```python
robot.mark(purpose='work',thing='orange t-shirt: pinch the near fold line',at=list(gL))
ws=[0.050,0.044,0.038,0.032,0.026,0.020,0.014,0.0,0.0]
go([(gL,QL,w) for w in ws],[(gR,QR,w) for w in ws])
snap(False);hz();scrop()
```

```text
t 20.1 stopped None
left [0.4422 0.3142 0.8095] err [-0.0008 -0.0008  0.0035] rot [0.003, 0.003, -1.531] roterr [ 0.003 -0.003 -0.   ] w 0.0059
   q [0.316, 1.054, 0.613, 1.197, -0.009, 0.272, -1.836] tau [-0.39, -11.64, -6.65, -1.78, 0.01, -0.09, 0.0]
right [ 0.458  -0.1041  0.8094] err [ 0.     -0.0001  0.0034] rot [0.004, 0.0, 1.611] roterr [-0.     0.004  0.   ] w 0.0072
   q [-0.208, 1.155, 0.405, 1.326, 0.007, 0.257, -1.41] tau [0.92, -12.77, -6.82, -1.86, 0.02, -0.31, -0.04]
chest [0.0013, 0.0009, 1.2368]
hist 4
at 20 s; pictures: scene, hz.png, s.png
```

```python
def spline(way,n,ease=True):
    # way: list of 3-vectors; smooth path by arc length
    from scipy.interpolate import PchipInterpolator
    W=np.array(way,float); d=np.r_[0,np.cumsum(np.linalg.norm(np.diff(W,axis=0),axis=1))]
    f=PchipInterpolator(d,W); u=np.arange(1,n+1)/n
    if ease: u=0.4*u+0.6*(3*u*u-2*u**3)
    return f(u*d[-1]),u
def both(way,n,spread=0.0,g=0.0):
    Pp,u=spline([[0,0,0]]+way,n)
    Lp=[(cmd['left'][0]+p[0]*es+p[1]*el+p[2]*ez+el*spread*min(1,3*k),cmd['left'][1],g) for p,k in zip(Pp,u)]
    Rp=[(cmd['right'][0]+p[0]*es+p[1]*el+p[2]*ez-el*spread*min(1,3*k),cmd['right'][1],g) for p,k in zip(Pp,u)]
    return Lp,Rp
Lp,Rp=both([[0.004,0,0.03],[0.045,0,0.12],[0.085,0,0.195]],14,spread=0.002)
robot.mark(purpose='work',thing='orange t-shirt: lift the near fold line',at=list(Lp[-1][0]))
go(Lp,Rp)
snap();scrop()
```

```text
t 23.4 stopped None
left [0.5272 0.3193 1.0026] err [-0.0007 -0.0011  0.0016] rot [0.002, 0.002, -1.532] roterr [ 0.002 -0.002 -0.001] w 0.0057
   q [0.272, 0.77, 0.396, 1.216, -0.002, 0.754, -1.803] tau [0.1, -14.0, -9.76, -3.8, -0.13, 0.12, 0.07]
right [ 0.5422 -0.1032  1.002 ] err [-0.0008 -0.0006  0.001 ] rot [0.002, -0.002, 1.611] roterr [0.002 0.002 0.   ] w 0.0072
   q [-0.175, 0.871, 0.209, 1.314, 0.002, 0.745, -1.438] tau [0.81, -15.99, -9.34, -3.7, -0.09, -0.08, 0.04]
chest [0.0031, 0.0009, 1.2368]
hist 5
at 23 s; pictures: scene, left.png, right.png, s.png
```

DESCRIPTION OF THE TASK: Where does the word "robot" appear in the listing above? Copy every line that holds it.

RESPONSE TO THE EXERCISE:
robot.mark(purpose='work',thing='orange t-shirt: pinch the near fold line',at=list(gL))
robot.mark(purpose='work',thing='orange t-shirt: lift the near fold line',at=list(Lp[-1][0]))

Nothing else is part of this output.